I’d be interested in this and would be happy to collaborate/contribute.
What precisely do you mean with post-baseline risk sets? Sorry in advance if this is again an effectively well-known nomenclature/concept which I’m not aware of.
The hazard is defined based on conditioning on the risk set at some time point t past baseline. We all know that messing with post-baseline stuff is not a good idea usually. It can be OK, but it does rely on assumptions - and I would argue that most of us keep forgetting this fact in TTE analyses. It is a bit like using post-baseline time-varying covariates in your analysis which makes your analyses rest on assumptions (assumptions are fine as long as you know them and know their limitations, etc.).
You are right. Sorry for any confusion (the parametric approaches above should not be affected by this…but they are heavily criticized for being parametric, usually).
Yes! I’ve been lamenting the lack of user-friendly survival models in Stan. There are a lot of potential models to add (parametric AFT and PH, flexible baseline hazard PH models, competing risks, semicompeting risks/multistate models, etc) and enough machinery shared among them that shoving it all into rstanarm seems infeasible. I wish there were a better way to borrow awesome recentering and other tricks from rstanarm without adding a new model there.
@ermeel, if you’re willing to consider non-Stan options and want an answer today, the BayesSurv_HReg function of the SemiCompRisks package implements a Bayesian Cox-like proportional hazards model with a piecewise exponential baseline hazard. (Gory details on the flexibility: it’s a time-homogenous poisson process, meaning it assumes the number of intervals for chunking the baseline hazard time scale is poisson-distributed. Then the values of the log-baseline hazard on those intervals are MVN-ICAR, which smoothes everything a bit by making intervals closer together in time have more similar baseline hazard values than intervals farther apart in time. I do not think Stan could fit this model because of the discrete parameter for the number of intervals, but splines for the cumulative hazard could give similar answers.)

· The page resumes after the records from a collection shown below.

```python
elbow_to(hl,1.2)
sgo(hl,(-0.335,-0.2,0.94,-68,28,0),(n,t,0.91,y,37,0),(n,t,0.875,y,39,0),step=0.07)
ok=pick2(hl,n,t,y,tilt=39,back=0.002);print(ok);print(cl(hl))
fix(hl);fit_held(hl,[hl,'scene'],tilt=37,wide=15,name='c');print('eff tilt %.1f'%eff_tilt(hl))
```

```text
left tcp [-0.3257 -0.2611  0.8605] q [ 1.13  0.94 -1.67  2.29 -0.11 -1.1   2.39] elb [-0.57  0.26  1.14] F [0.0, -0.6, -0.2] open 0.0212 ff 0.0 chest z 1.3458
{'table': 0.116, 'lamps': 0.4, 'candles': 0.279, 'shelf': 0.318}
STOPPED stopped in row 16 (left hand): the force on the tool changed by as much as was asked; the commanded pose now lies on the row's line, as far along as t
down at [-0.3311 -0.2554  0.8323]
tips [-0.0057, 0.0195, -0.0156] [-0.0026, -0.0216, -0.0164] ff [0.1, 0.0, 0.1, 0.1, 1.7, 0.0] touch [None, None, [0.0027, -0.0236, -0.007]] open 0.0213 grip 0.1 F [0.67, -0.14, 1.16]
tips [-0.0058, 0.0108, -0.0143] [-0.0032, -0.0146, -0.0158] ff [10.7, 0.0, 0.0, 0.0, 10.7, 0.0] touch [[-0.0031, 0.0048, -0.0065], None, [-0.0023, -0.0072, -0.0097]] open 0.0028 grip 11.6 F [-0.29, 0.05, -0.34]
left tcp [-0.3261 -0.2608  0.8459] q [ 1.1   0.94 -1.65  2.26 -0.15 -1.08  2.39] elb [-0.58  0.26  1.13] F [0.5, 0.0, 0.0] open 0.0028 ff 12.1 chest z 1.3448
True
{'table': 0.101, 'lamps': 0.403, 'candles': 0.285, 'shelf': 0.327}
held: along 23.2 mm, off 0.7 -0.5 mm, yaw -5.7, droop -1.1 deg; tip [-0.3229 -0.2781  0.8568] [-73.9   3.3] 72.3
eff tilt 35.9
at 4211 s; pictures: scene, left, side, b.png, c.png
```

@wds15, are you referring to the “hazard of hazard ratios”? I see no inherent problem with using hazard models, even for causal contrasts. The problem is interpreting hazard ratios causally because they have selection bias baked in through that troublesome conditioning-on-survival in the definition. Even so, you can still use a hazard model to estimate other (causal) quantities.

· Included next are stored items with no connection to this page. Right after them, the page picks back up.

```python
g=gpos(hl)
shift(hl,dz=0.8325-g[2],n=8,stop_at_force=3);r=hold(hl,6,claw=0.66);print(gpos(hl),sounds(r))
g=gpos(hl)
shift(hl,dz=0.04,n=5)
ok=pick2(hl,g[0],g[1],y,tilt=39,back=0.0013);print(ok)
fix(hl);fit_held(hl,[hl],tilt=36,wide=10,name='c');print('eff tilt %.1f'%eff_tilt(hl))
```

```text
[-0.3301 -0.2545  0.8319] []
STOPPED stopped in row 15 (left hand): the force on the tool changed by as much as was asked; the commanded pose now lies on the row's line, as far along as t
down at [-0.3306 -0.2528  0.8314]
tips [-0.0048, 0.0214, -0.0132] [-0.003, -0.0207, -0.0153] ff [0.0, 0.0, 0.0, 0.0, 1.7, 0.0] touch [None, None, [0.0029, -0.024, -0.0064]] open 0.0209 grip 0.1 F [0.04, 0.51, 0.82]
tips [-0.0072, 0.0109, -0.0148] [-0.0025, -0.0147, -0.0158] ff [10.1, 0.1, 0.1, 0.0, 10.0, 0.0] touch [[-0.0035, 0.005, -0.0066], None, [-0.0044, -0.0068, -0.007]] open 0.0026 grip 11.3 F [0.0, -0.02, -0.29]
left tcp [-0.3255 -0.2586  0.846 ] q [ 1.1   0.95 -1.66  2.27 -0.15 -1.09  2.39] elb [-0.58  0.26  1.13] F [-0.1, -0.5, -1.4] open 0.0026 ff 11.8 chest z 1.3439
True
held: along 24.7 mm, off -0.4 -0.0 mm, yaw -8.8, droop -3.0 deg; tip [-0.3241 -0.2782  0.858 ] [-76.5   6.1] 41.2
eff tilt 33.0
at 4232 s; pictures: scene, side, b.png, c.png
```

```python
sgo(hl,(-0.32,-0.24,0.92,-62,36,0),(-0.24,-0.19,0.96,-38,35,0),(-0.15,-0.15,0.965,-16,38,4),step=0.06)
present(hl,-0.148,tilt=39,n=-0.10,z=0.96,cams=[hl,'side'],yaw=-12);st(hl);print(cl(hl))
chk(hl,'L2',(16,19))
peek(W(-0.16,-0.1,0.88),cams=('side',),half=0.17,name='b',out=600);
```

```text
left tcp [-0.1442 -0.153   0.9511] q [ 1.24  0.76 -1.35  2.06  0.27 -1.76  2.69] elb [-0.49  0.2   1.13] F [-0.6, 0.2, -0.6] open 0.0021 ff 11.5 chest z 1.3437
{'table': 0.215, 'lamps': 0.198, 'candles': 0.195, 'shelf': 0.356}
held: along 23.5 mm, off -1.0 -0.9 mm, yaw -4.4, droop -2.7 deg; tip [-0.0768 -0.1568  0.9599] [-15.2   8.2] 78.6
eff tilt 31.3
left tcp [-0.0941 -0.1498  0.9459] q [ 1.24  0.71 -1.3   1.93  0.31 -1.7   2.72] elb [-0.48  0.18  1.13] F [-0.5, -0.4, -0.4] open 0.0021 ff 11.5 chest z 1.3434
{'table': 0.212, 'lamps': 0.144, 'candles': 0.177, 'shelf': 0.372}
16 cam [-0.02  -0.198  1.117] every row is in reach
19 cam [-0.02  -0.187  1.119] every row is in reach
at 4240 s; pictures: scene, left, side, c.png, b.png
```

Funny way of saying this! So yes, this selection bias thing is what I am concerned about. That does not defeat a causal interpretation if you get to estimate them right.
A Stan survival package would be awesome, but a major effort!

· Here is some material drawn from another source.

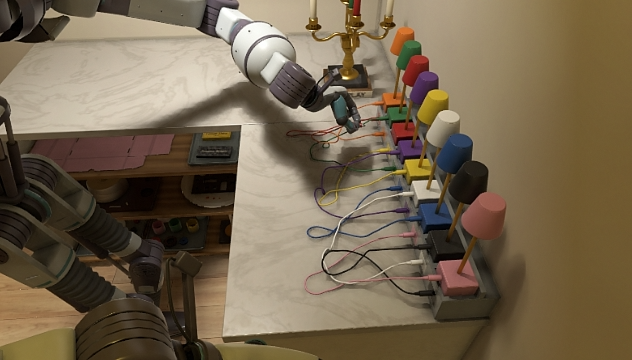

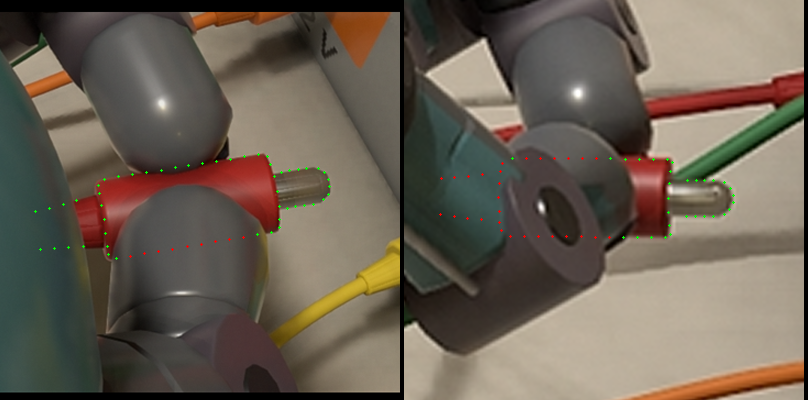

This has been on my to-do list for a while but, realistically, I probably won’t have time to do it anytime soon. brms can actually already fit some survival models, but I was hoping to have precompiled versions at some point. The functions in the survival package can be used to parse formulas and get the data prepared, and these models can be precompiled, so that all fits well with the rstanarm paradigm. Someone just needs to add it to rstanarm or copy the rstanarm strategy in a separate package. If anyone is interested in working on that we can definitely provide guidance along the way.
Until then there are a few options that don’t do exactly this but are related:
The survHE R package uses Stan (CRAN - Package survHE) but I haven’t had a chance to review it yet
Actually I would be interested to work on it (as a side project). It would be a nice way for me to give something back to the Stan community and learn more about survival models. And I’d really appreciate any guidance!
Just to add that survHE is also available as a development version from https://github.com/giabaio/survHE. The version on CRAN is OK for the purposes of solely estimating the survival parameters. There are other functions (that are specific to health economic evaluation) that have been updated slightly in the development version, though.
In fact, we’re working to expanding survHE so comments and/or suggestions more than welcome!